The last time foreign exchange reserves fell to 4.2 months was at the end of February 2017 when gross official reserves were around $4.35 billion.
At $6.7 billion in October 2021, Tanzania had foreign exchange reserves that could cover imports for seven months, the highest figure in almost 17 years.
This record was partly attributed to funds from development partners – specifically a Special Drawing Rights (SDR) and an interest-free loan from the International Monetary Fund (IMF) – which were a result of President Samia Suluhu Hassan’s economic diplomacy efforts.
However, there was a tide of change at the beginning of 2022 after Russia’s invasion of Ukraine in February 2022 triggered rising energy costs, surges in commodities prices, and significant damage to the global value chains.
As a result, Tanzania’s foreign reserves dropped by 15.31 percent from $5.85 billion at the end of February 2022 to $4.96 billion at the end of September 2022.
At its November 28, 2022 meeting, BoT’s Monetary Policy Committee (MPC) chaired by governor Florens Luoga remarked that although the country’s foreign exchange reserves remained stable, rising import prices were a major challenge.
“The external sector of the economy remained sustainable but continued to be undermined by global supply-side shocks, which include high import prices and tightened financial conditions,” MPC’s statement reads in part.
In interviews with The Citizen, economic analysts urged Tanzania to develop its local production capacities in order to reduce reliance on foreign imports and enhance its international trade status.
Dr Tobias Swai, a financial expert from the University of Dar es Salaam, said the deepening of the geopolitical conflict between Russia-Ukraine and its consequences had taught one thing, and that is the significance of self-reliance and strong domestic production capacity.
“The conflict has had an enormous impact on international trade and forex. So, we are now tasked with improving our local production and push forward the domestic industrialisation agenda,” he said.
“We need to make sure that we reduce dependency on imports such as agro-processed commodities, energy, and products that can be manufactured locally such as small electronic gadgets, solar equipment, and the like.”
Dr Swai said it was also a task for the government to create enabling environment for domestic investment and formulate an education system that would push for more technical creativity and innovation.
“Policies on innovations and investment need to be directed to the commodities that we need most, but which we mostly import because as we reduce the number and values of the product and services from outside, we will be able to sustainably manage our foreign accounts,” said Dr Swai.

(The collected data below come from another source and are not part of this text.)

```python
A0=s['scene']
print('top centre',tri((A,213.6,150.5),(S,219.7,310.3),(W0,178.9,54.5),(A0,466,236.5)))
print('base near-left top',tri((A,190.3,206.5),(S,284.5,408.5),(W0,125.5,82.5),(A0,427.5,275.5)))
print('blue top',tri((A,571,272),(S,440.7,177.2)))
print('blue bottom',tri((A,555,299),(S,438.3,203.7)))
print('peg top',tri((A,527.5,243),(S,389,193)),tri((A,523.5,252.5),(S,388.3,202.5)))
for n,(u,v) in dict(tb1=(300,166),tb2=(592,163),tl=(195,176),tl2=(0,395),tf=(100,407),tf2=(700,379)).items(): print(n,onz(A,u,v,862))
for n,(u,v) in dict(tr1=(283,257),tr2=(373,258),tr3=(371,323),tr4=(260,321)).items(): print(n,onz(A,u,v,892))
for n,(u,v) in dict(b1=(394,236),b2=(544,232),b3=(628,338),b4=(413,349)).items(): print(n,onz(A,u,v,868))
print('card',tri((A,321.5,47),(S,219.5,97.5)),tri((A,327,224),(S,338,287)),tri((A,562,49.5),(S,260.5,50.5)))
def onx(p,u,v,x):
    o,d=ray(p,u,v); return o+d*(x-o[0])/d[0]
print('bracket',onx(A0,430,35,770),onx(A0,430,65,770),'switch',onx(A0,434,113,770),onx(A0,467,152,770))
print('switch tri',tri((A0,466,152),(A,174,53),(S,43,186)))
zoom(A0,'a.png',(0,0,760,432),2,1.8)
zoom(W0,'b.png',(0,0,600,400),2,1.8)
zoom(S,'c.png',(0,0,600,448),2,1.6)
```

A University of Dodoma (Udom) economist, Dr Mwinuka Lutengano, said the country’s focus should be on boosting earnings through expanding the export values.
This he said can be done by boosting production of the locally produced commodities and/or reducing imports.
“We export more of raw materials, thus going forward what we can do is improve local processing industries that will add value to the products exported.
“Boosting local capacities, such as in the strategic crops and goods like sugar, edible oil and wheat will decrease the amount we spend on these imports and increase our foreign reserves,” Dr Lutengano said.